Breaking Down the Employment Report and the Market’s Reaction

May 07, 2021
By Bryce Coward, CFA in Economy

Today the US employment report for April was released and it took the markets by surprise. Estimates were for net job gains of 1 million. Instead, the US economy added 218K private sector jobs. This compares to 708K private sector jobs in March. Indeed, this was the biggest payroll “miss” in recent memory.

Digging into the details reveals some interesting tidbits as to what went wrong with employment in April, and what it could mean for future reports. Let’s start with an overall summary.

As stated, private payrolls in April rise by a net 218K vs 708K in March. The decline in job additions between March and April was spread across both the goods and services sectors. The goods producing sector actually saw jobs decline by 16K vs +166K in March while services jobs “only” grew by 234K vs 542K in March.

What was it in the goods sector that either didn’t add jobs in April or actually saw jobs decline? There were two culprits. The first one was construction, which added no jobs in April after adding 100K in March. This raises a question as to whether April was a one-off or whether the pace of new construction is starting to ebb after a very strong few quarters. Secondly, the auto manufacturing sector saw job declines of 27K. This one can very probably be attributed to semiconductor chip shortages causing slowdowns in auto production. So, the auto job losses probably are a one-off.

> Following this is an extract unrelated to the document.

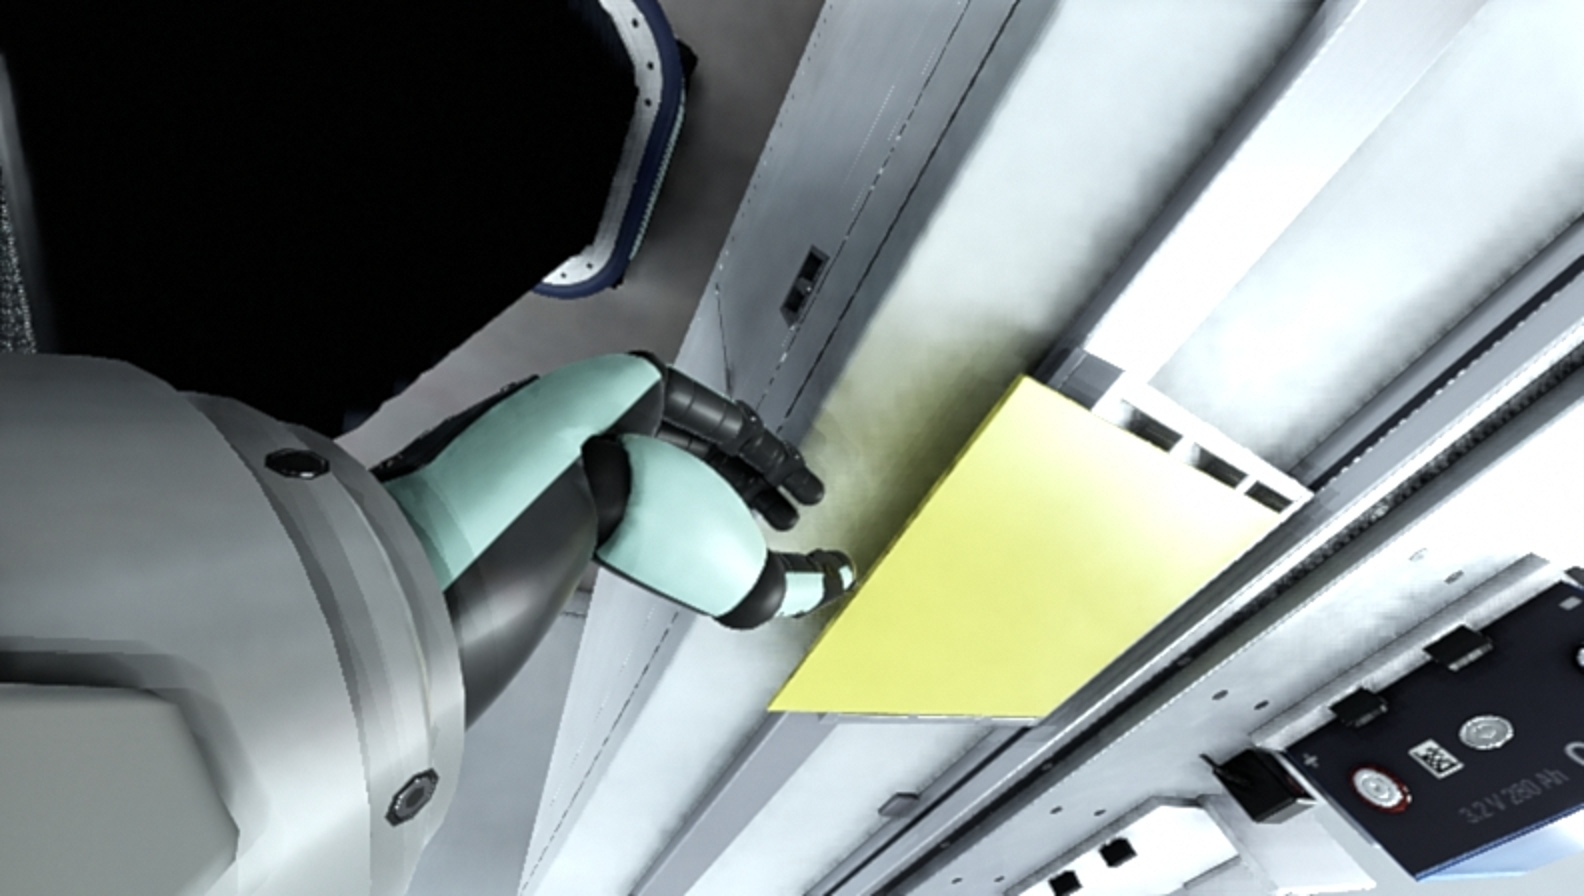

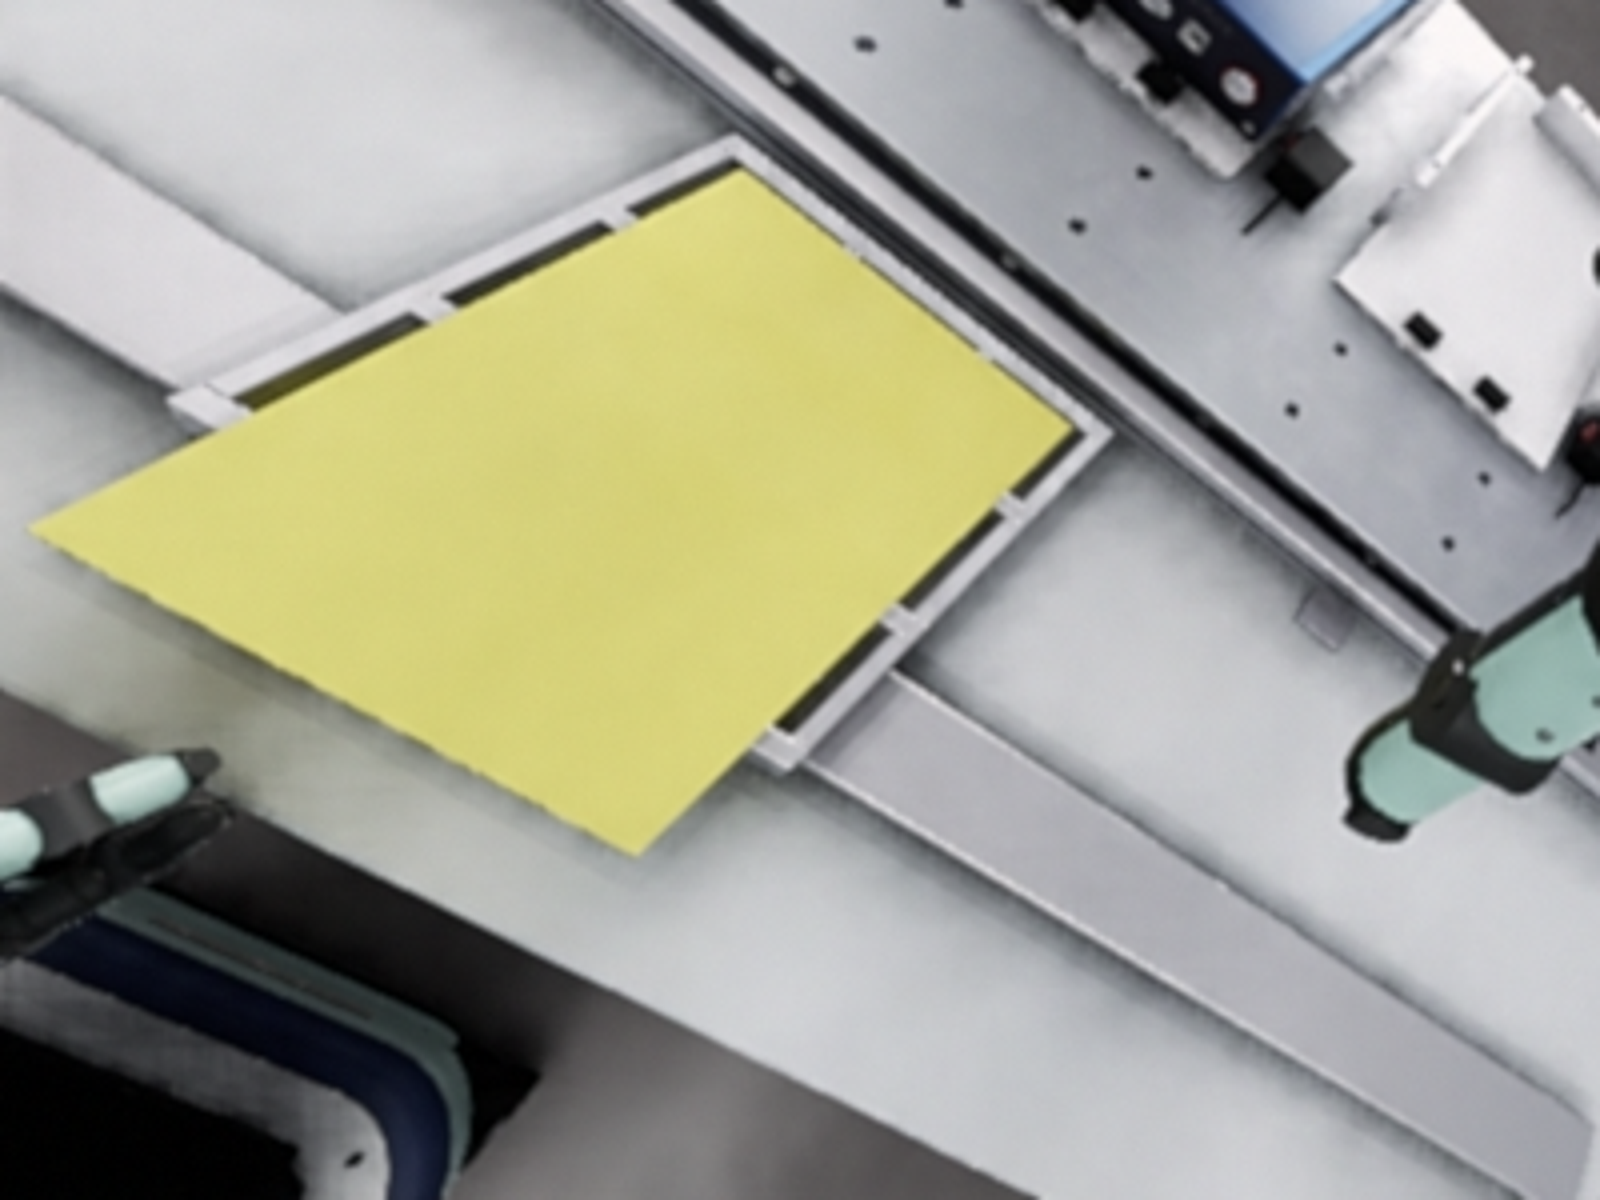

Now, let’s dig into services. Trade, transport, and utilities saw job declines of 81K vs gains of 99K in March. When we look to the source of the job losses, we find that nearly all of it was due to a decline in courier jobs. This is important, because it shows that while some areas will see job gains with the reopening, some other jobs that were created only as a function of the pandemic (i.e. food delivery) are likely to see continued declines.

Next, let’s look into professional services, another area of job weakness in April vs March. When we dig into professional services we find the job declines were concentrated in adminstrative services, particularly temp jobs. Importantly though, it’s not as though those temp jobs turned into other permanent professional service jobs, since no area within professional services saw large job gains. This is an area to keep an eye on.

Now let’s move on to education and health care. Education jobs fell by 20K in April vs a gain of 54K in March. With schools reopening in the Fall, it’s hard to see continued weakness in education employment. Health care is another story. Fewer COVID patients in hospitals mean a lower need for skilled medical care and fewer staff at rehab facilities. As the pandemic abates, we could very well see health care as a continued source of job losses.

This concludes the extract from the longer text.